Gage nodded, conveying with his actor’s range of expressions both his pleasure in seeing Kerry, and the sadness of this particular memory. “Since Roger Bannon’s passing,” he said solemnly. “A lot has happened in these few weeks.”
Kerry saw no reason to replicate Gage’s mournful aura. Pleasantly, he said, “It surely has. Now and then I realize how long it’s been since I’ve last seen my old friends.”
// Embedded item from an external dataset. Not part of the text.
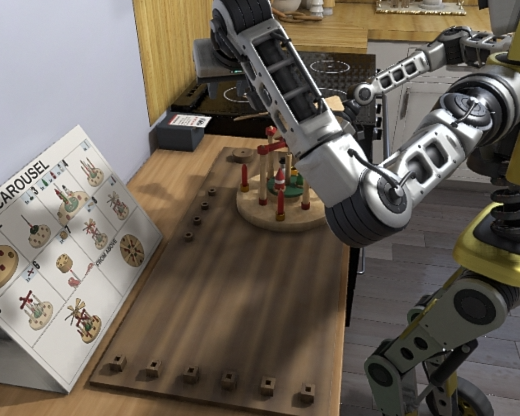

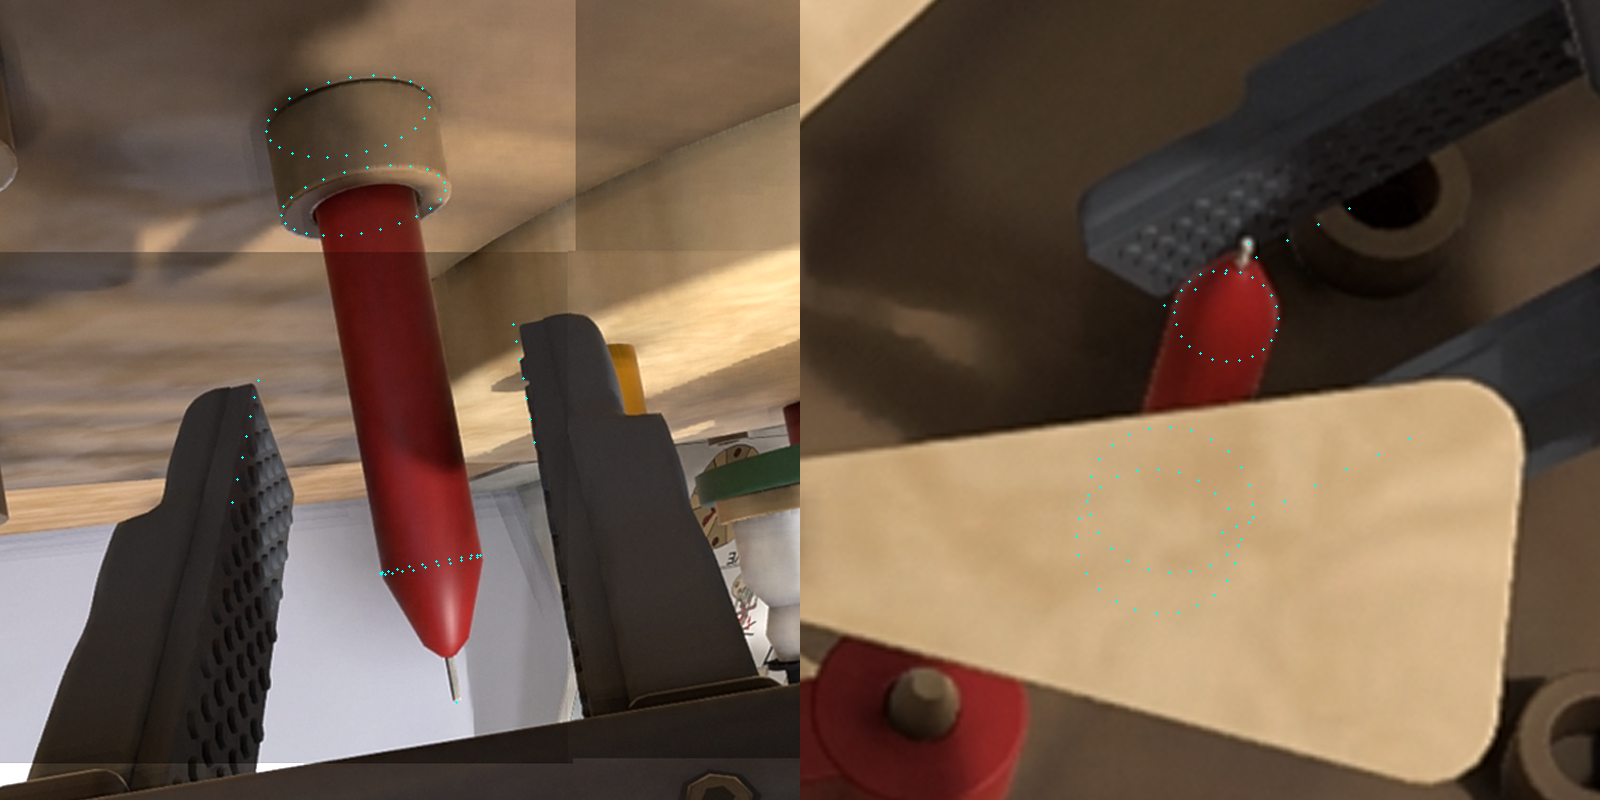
This veiled jibe—a reference to Gage’s long-distance war against Caroline Masters, marked by their absence of contact—induced in Gage a shrewd, appraising look. “My fault, Mr. President, no doubt about it. I haven’t wanted to impose myself. But we’re overdue for a visit.”
“I certainly agree.”
At this comment, a shade more pointed in tone, Gage leaned forward, closing the space between Kerry and himself. It was an old Senate trick—Gage using his bulk to assert dominance—and it conveyed without words that they were engaged in a struggle for power. “Overdue,” Gage repeated. “And now we have a problem.”
Kerry smiled. “Which one?”
Gage’s eyes widened, conveying mock surprise. “Why Caroline Masters, Mr. President.” His voice was soft. “The Honorable Caroline Masters.”
“Well,” the President answered, “she’s certainly that.”
Over the smallest of smiles, Gage’s eyes were combative. “It depends on your point of view.” He paused, his tone becoming reflective, statesmanlike. “She’s turned into plutonium, Mr. President. We’re about to invest a lot of resources in a contentious battle over whether she should lead the Court. No matter how it turns out—and I’m confident I know how—it will leave a legacy of rancor which will taint everything else the Senate tries to do.” Gage leaned closer, looking into Kerry’s eyes; but for his new status, the President sensed, Gage would have put a hand on his shoulder. “And for what, Mr. President? For what?”